Concomitant gross and histological findings were present in each case:

Case 1: Detailed findings observed in this specimen have already been published [53]. Briefly, this animal had an amputation of the left pelvic limb with bumblefoot in the contralateral remaining foot, resulting in septicemia, along with vegetative aortic endocarditis and associated myocarditis. A moderate multifocal heterophilic ventriculitis with intralesional nematodes and associated bacterial infection was observed. Numerous cestodes were present in the intestinal lumen without associated inflammation.

Case 2: There were skin and muscle lacerations in the neck, the right shoulder and the right tight, as well as focally extensive necrosis affecting the pectoral muscle with mineralization, histiocytic infiltrate and associated bacterial infection (polyphasic process). Moderate visceral gout was also present affecting pericardium, air sacs, lungs and Glisson’s capsule. There were scarce trematodes in the bile ducts and scarce acanthocephalan in the intestinal lumen.
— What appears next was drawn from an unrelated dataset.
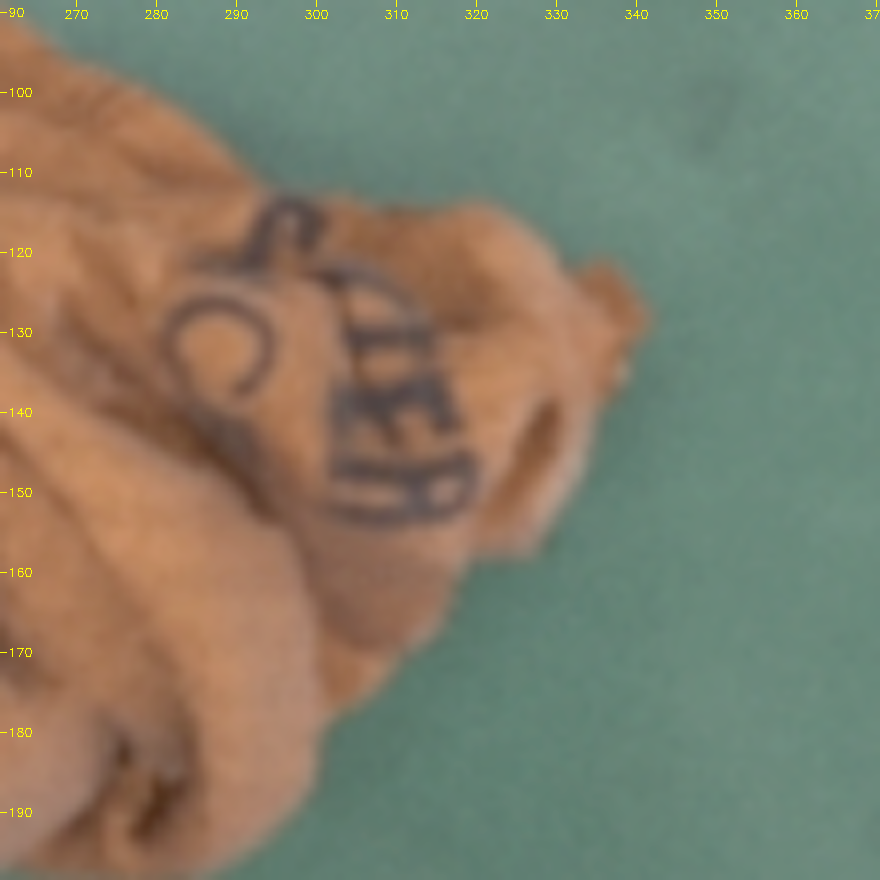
Case 3: Moderate generalized subcutaneous edema was observed, together with bilateral bone calluses of the furcula. A moderate heterophilic ventriculitis with intralesional nematodes and eggs, associated bacterial infection, as well as marked diffuse thickening and multifocal disruption of the koilin layer were also noted. A focal granuloma with an intralesional cestode was seen in the lungs.

Case 4: The right eye showed a severe ulcerative fibrino-heterophilic keratitis with intralesional fungal hyphae and cocci. A moderate heterophilic ventriculitis with intralesional nematodes and associated bacteria similar to case 3 was observed.
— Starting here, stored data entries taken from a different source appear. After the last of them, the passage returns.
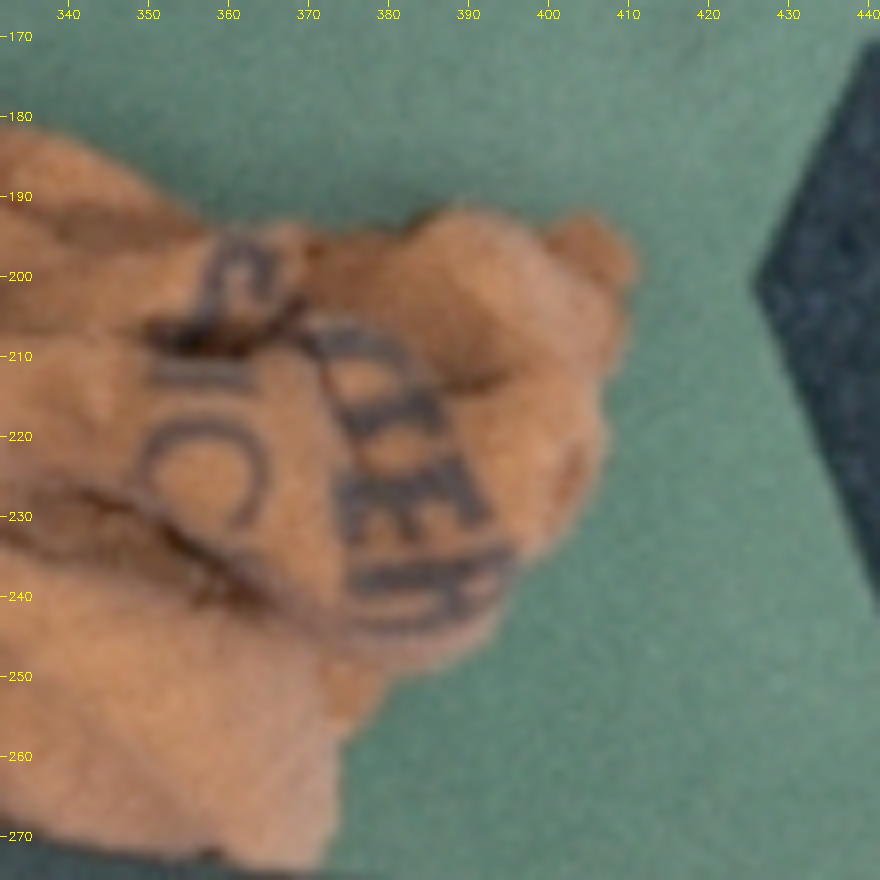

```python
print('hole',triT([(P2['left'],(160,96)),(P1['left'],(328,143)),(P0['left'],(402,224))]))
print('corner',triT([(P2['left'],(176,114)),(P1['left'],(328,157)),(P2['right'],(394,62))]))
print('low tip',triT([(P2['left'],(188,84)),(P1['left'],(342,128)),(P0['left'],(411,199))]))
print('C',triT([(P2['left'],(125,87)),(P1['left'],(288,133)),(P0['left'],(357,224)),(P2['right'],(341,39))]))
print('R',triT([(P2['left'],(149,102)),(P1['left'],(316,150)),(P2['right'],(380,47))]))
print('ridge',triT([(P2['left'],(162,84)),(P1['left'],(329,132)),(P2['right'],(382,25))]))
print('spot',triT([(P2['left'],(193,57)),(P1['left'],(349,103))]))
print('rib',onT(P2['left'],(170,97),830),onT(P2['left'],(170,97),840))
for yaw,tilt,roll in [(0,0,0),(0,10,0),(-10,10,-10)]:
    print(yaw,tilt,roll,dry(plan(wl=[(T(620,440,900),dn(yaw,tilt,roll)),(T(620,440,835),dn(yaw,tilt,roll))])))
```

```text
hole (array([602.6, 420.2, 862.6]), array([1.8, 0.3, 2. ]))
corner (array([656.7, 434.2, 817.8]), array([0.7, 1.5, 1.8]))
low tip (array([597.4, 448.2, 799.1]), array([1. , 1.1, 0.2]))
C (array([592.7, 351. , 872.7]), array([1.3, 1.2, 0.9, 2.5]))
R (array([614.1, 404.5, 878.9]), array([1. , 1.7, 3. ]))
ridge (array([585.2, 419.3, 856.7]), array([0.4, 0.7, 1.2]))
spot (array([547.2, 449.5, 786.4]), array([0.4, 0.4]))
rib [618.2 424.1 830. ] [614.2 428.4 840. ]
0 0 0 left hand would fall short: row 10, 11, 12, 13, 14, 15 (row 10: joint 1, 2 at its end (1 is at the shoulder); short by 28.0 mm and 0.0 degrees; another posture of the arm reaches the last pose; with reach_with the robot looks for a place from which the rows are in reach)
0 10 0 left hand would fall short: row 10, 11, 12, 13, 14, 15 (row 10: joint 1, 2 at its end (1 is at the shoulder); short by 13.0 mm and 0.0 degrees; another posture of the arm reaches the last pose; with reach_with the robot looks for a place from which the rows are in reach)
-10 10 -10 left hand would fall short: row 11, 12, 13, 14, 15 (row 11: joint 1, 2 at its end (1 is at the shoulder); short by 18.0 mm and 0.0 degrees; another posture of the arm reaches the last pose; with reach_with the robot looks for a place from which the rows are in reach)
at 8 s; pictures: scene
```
Case 5: A severe heterophilic ventriculitis with intralesional nematodes and associated bacterial infection was diagnosed. A mild lymphoplasmacytic enteritis with cestodes in the intestinal lumen was also seen.

Case 6: A severe heterophilic arthritis of the right intertarsal joint with a focally extensive ulcer on its dorsal area was observed. The foot of the same limb exhibited moderate pododermatitis on the dorsal aspect while mild arthritis was observed in the metatarsal joints of both feet. Scarce cestodes without inflammatory reaction were present in the intestines.

Case 7: Mild histiocytic proventriculitis associated to nematodes with hyperplasia of the mucosal folds and increased mucus production was seen, together with severe heterophilic ventriculitis with intralesional nematodes and associated bacterial infection. Additionally, numerous acanthocephalans were observed in the intestinal lumen.